The major commercial beneficiary, Pearson, is the largest edu-business in the world. Educational assessment in the UK, US and now Australia is central to its core business. Details of the contract and increased profits that will flow from the Australian government to Pearson from the automated marking of writing are not publicly available. Pearson has already been involved in NAPLAN, as several states contracted Pearson to recruit and train NAPLAN markers. Pearson have been described as a “vector of privatisation” (Hogan, 2016, 96) in Australian education, an example of the blurring of social good and private profit, and the shifting of expertise from educators and researchers to corporations.
Writing is one of the most complex areas of learning in schools. NAPLAN results show that it is the most difficult domain for schools to improve. Despite the data that schools already have, writing results have flatlined through the NAPLAN decade. Negative effects and equity gaps have worsened in the secondary years. The pattern of “negative accelerating change” (Wyatt-Smith & Jackson, 2016, 233) in NAPLAN writing requires a sharper focus on writer standards and greater support for teacher professional learning. What will not be beneficial will be furthering narrowing the scope of what can be recognised as effective writing, artfully designed and shaped for real audiences and purposes in the real world.

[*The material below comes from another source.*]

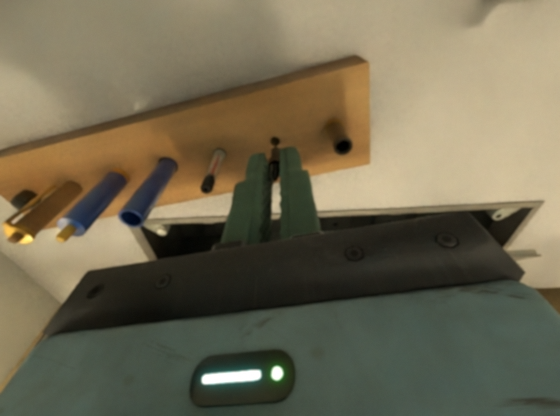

NAPLAN writing criteria have been criticised as overly prescriptive, so that student narratives demonstrating creativity and originality (Caldwell & White, 2016) )are penalised, and English classrooms are awash with formulaic repetitions (Spina, 2016) of persuasive writing NAPLAN-style. Automated marking may generate data faster, but the quality and usefulness of the data cannot be assumed. Sustained teacher professional learning and capacity building in the teaching of writing – beyond NAPLAN – will be a better investment in the long term. Until then, the major beneficiaries of online marking may be the commercial interests invested in its delivery.
ACARA NASOP Research Team (2015). An evaluation of automated scoring of NAPLAN Persuasive Writing. Available at: http://nap.edu.au/_resources/20151130_ACARA_research_paper_on_online_automated_scoring.pdf
Caldwell, D. & White, P. (2017). That’s not a narrative; this is a narrative: NAPLAN and pedagogies of storytelling. Australian Journal of Language and Literacy, 40(1), 16-27.

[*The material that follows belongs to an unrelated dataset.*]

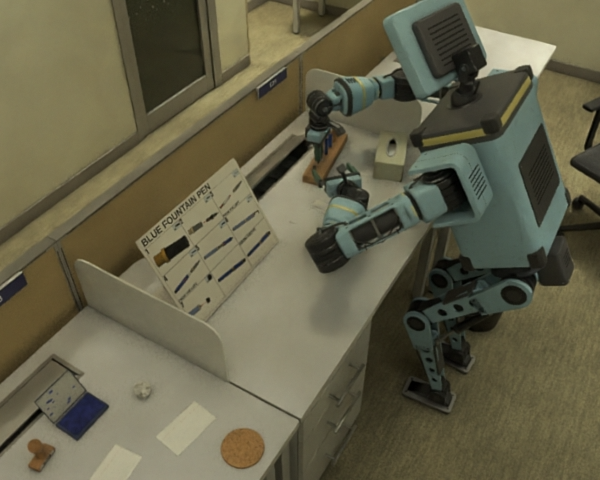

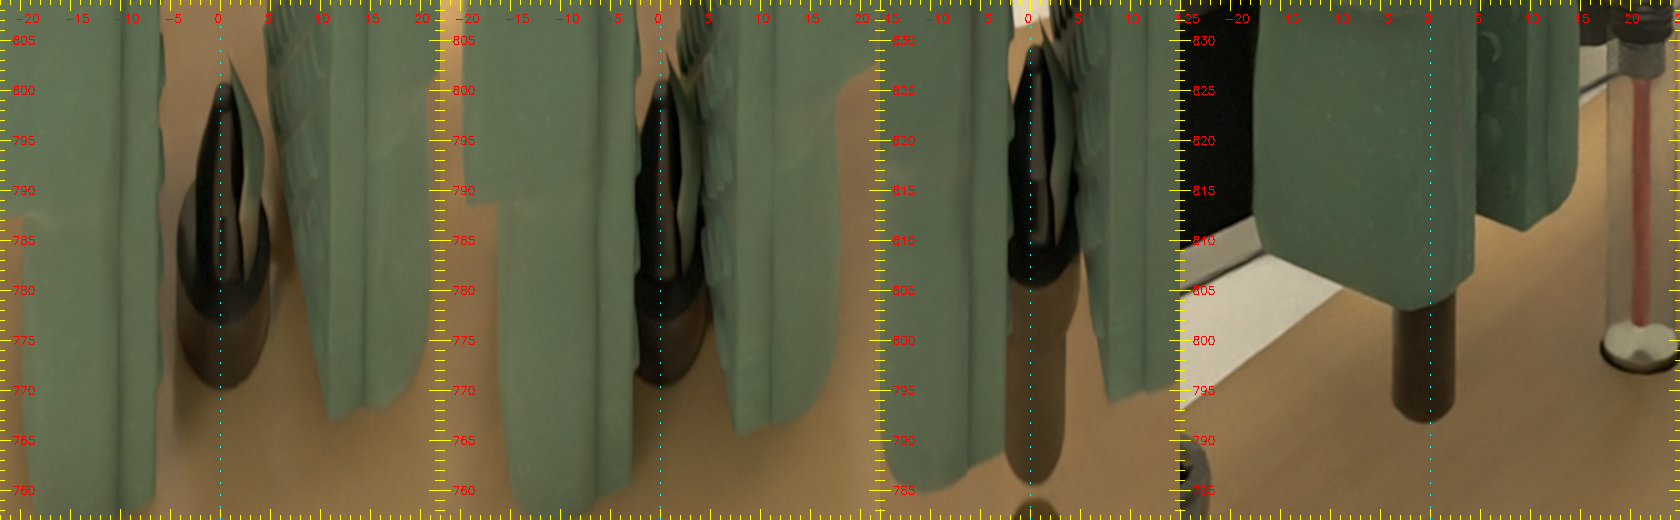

Hogan, A. (2016). NAPLAN and the role of edu-business: New governance, new privatisations and new partnerships in Australian education policy. Australian Educational Researcher, 43(1), 93-110.
Lingard, B., Thompson, G. & Sellar, S. (2016). National Testing in schools: An Australian Assessment. London & New York: Routledge.
Polesel, J., Rice, S. & Dulfer, N. (2014). The impact of high-stakes testing on curriculum and pedagogy: a teacher perspective from Australia. Journal of Education Policy, 29(5), 640-657.
Ragusa, A. & Bousfield, K. (2017). ‘It’s not the test, it’s how it’s used!’ Critical analysis of public response to NAPLAN and MySchool Senate Inquiry. British Journal of Sociology of Education, 38(3), 265-286.
Wyatt-Smith, C. & Jackson, C. (2016). NAPLAN data on writing: A picture of accelerating negative change. The Australian Journal of Language and Literacy, 39(3), 233-244.